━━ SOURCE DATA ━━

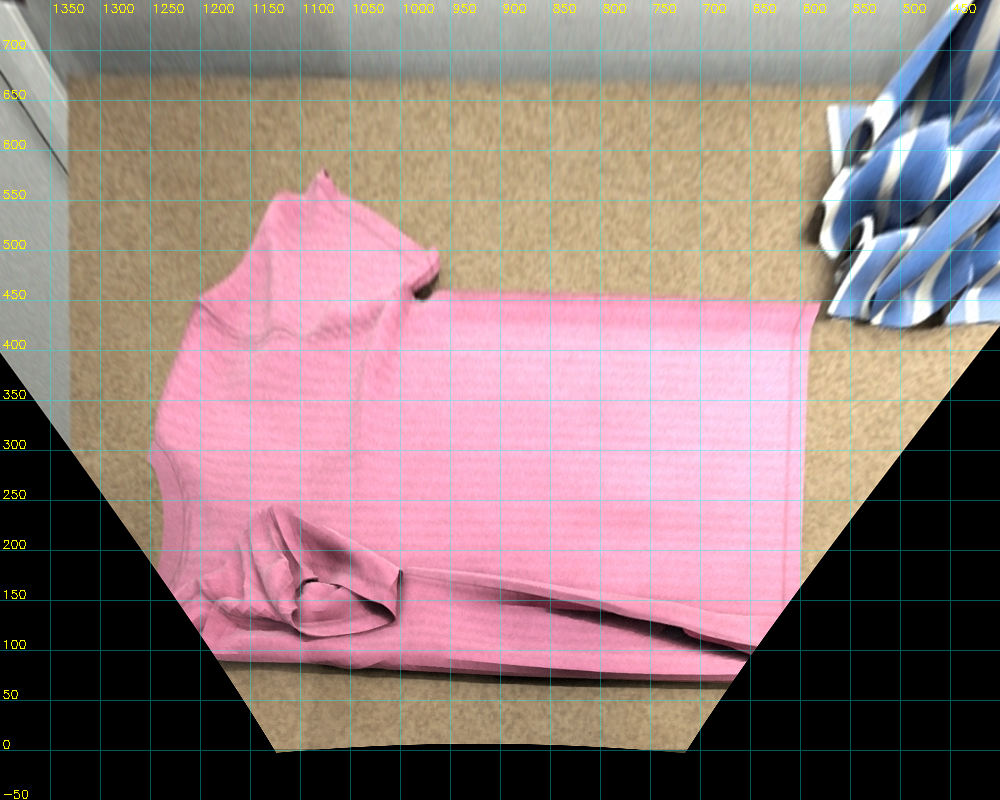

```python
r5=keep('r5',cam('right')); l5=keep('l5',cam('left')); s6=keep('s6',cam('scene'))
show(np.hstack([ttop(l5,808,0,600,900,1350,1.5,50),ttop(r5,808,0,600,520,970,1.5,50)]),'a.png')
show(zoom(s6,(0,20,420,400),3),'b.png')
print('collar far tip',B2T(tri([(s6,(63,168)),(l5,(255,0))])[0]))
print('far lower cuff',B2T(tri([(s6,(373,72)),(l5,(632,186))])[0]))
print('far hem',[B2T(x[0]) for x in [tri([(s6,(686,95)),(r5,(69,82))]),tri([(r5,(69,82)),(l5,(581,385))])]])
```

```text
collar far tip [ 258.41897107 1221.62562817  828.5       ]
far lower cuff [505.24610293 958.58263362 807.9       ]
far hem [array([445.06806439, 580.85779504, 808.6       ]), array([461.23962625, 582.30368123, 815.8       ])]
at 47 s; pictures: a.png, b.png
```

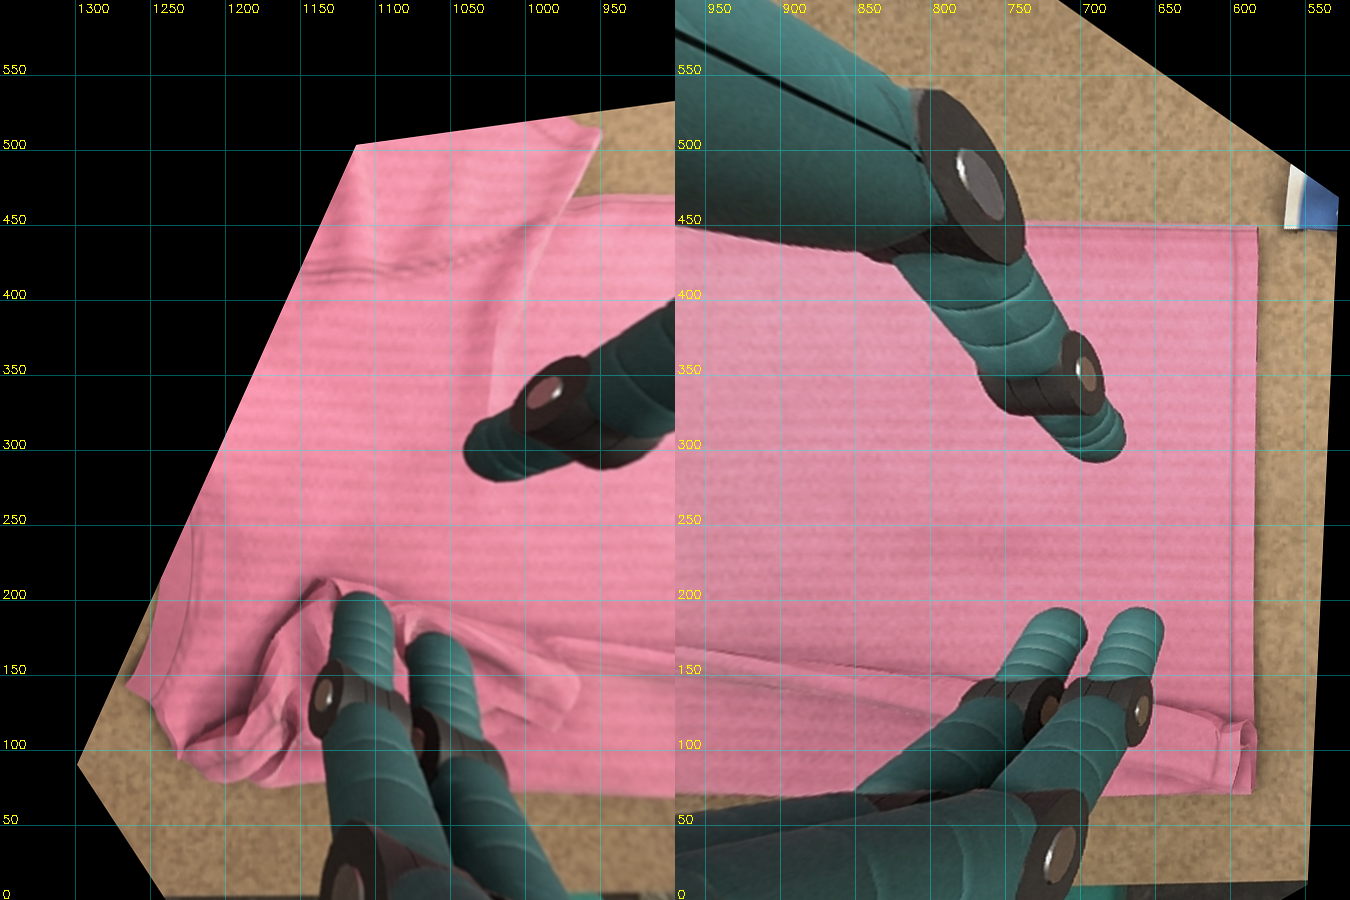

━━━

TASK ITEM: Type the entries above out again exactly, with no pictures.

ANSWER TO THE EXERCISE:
```python
r5=keep('r5',cam('right')); l5=keep('l5',cam('left')); s6=keep('s6',cam('scene'))
show(np.hstack([ttop(l5,808,0,600,900,1350,1.5,50),ttop(r5,808,0,600,520,970,1.5,50)]),'a.png')
show(zoom(s6,(0,20,420,400),3),'b.png')
print('collar far tip',B2T(tri([(s6,(63,168)),(l5,(255,0))])[0]))
print('far lower cuff',B2T(tri([(s6,(373,72)),(l5,(632,186))])[0]))
print('far hem',[B2T(x[0]) for x in [tri([(s6,(686,95)),(r5,(69,82))]),tri([(r5,(69,82)),(l5,(581,385))])]])
```

```text
collar far tip [ 258.41897107 1221.62562817  828.5       ]
far lower cuff [505.24610293 958.58263362 807.9       ]
far hem [array([445.06806439, 580.85779504, 808.6       ]), array([461.23962625, 582.30368123, 815.8       ])]
at 47 s; pictures: a.png, b.png
```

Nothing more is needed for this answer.